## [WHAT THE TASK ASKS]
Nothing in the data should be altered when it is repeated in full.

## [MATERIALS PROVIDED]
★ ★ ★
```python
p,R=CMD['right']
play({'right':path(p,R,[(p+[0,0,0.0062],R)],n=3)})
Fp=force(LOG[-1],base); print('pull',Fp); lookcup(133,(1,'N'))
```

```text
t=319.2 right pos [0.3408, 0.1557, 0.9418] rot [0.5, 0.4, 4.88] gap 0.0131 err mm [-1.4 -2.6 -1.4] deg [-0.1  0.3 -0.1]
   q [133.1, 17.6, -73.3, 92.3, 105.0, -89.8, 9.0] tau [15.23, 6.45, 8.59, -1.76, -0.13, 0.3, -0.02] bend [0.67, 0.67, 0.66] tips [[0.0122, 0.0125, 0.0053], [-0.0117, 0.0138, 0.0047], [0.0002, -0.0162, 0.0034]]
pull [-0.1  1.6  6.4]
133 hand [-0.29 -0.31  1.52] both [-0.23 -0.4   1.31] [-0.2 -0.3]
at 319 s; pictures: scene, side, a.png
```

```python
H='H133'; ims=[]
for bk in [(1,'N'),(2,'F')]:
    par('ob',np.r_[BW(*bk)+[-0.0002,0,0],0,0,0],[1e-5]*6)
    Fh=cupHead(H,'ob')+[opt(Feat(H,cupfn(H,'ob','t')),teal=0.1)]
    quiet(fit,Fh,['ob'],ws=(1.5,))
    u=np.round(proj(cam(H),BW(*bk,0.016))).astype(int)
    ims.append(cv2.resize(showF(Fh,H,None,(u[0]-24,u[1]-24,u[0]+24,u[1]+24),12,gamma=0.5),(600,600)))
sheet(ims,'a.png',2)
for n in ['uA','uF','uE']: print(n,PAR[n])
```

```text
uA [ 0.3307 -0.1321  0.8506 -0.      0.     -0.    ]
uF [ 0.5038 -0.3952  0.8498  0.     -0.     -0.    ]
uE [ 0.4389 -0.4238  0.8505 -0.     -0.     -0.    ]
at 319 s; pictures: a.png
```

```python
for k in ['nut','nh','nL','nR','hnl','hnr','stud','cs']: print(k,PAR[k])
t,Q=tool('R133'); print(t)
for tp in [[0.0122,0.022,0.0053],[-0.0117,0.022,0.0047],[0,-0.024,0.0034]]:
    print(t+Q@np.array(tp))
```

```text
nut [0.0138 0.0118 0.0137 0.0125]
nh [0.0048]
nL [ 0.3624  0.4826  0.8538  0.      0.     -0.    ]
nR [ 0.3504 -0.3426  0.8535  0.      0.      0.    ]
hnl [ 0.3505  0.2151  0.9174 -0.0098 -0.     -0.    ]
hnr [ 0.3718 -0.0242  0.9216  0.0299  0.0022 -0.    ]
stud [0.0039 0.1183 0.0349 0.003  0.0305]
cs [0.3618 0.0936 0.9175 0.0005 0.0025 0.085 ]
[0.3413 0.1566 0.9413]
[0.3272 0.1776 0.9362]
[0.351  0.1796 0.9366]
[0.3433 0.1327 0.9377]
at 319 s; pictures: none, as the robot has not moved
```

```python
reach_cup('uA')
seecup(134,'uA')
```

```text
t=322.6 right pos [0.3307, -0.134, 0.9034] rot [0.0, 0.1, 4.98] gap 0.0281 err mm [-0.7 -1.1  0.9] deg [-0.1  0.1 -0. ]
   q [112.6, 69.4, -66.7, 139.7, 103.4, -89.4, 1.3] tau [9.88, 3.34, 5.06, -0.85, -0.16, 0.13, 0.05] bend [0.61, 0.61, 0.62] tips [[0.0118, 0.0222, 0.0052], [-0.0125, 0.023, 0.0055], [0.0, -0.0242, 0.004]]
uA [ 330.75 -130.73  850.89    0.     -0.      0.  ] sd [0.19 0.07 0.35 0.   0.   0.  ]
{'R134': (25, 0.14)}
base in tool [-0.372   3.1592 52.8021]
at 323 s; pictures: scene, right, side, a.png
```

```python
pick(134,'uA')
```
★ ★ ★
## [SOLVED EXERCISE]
```python
p,R=CMD['right']
play({'right':path(p,R,[(p+[0,0,0.0062],R)],n=3)})
Fp=force(LOG[-1],base); print('pull',Fp); lookcup(133,(1,'N'))
```

```text
t=319.2 right pos [0.3408, 0.1557, 0.9418] rot [0.5, 0.4, 4.88] gap 0.0131 err mm [-1.4 -2.6 -1.4] deg [-0.1  0.3 -0.1]
   q [133.1, 17.6, -73.3, 92.3, 105.0, -89.8, 9.0] tau [15.23, 6.45, 8.59, -1.76, -0.13, 0.3, -0.02] bend [0.67, 0.67, 0.66] tips [[0.0122, 0.0125, 0.0053], [-0.0117, 0.0138, 0.0047], [0.0002, -0.0162, 0.0034]]
pull [-0.1  1.6  6.4]
133 hand [-0.29 -0.31  1.52] both [-0.23 -0.4   1.31] [-0.2 -0.3]
at 319 s; pictures: scene, side, a.png
```

```python
H='H133'; ims=[]
for bk in [(1,'N'),(2,'F')]:
    par('ob',np.r_[BW(*bk)+[-0.0002,0,0],0,0,0],[1e-5]*6)
    Fh=cupHead(H,'ob')+[opt(Feat(H,cupfn(H,'ob','t')),teal=0.1)]
    quiet(fit,Fh,['ob'],ws=(1.5,))
    u=np.round(proj(cam(H),BW(*bk,0.016))).astype(int)
    ims.append(cv2.resize(showF(Fh,H,None,(u[0]-24,u[1]-24,u[0]+24,u[1]+24),12,gamma=0.5),(600,600)))
sheet(ims,'a.png',2)
for n in ['uA','uF','uE']: print(n,PAR[n])
```

```text
uA [ 0.3307 -0.1321  0.8506 -0.      0.     -0.    ]
uF [ 0.5038 -0.3952  0.8498  0.     -0.     -0.    ]
uE [ 0.4389 -0.4238  0.8505 -0.     -0.     -0.    ]
at 319 s; pictures: a.png
```

```python
for k in ['nut','nh','nL','nR','hnl','hnr','stud','cs']: print(k,PAR[k])
t,Q=tool('R133'); print(t)
for tp in [[0.0122,0.022,0.0053],[-0.0117,0.022,0.0047],[0,-0.024,0.0034]]:
    print(t+Q@np.array(tp))
```

```text
nut [0.0138 0.0118 0.0137 0.0125]
nh [0.0048]
nL [ 0.3624  0.4826  0.8538  0.      0.     -0.    ]
nR [ 0.3504 -0.3426  0.8535  0.      0.      0.    ]
hnl [ 0.3505  0.2151  0.9174 -0.0098 -0.     -0.    ]
hnr [ 0.3718 -0.0242  0.9216  0.0299  0.0022 -0.    ]
stud [0.0039 0.1183 0.0349 0.003  0.0305]
cs [0.3618 0.0936 0.9175 0.0005 0.0025 0.085 ]
[0.3413 0.1566 0.9413]
[0.3272 0.1776 0.9362]
[0.351  0.1796 0.9366]
[0.3433 0.1327 0.9377]
at 319 s; pictures: none, as the robot has not moved
```

```python
reach_cup('uA')
seecup(134,'uA')
```

```text
t=322.6 right pos [0.3307, -0.134, 0.9034] rot [0.0, 0.1, 4.98] gap 0.0281 err mm [-0.7 -1.1  0.9] deg [-0.1  0.1 -0. ]
   q [112.6, 69.4, -66.7, 139.7, 103.4, -89.4, 1.3] tau [9.88, 3.34, 5.06, -0.85, -0.16, 0.13, 0.05] bend [0.61, 0.61, 0.62] tips [[0.0118, 0.0222, 0.0052], [-0.0125, 0.023, 0.0055], [0.0, -0.0242, 0.004]]
uA [ 330.75 -130.73  850.89    0.     -0.      0.  ] sd [0.19 0.07 0.35 0.   0.   0.  ]
{'R134': (25, 0.14)}
base in tool [-0.372   3.1592 52.8021]
at 323 s; pictures: scene, right, side, a.png
```

```python
pick(134,'uA')
```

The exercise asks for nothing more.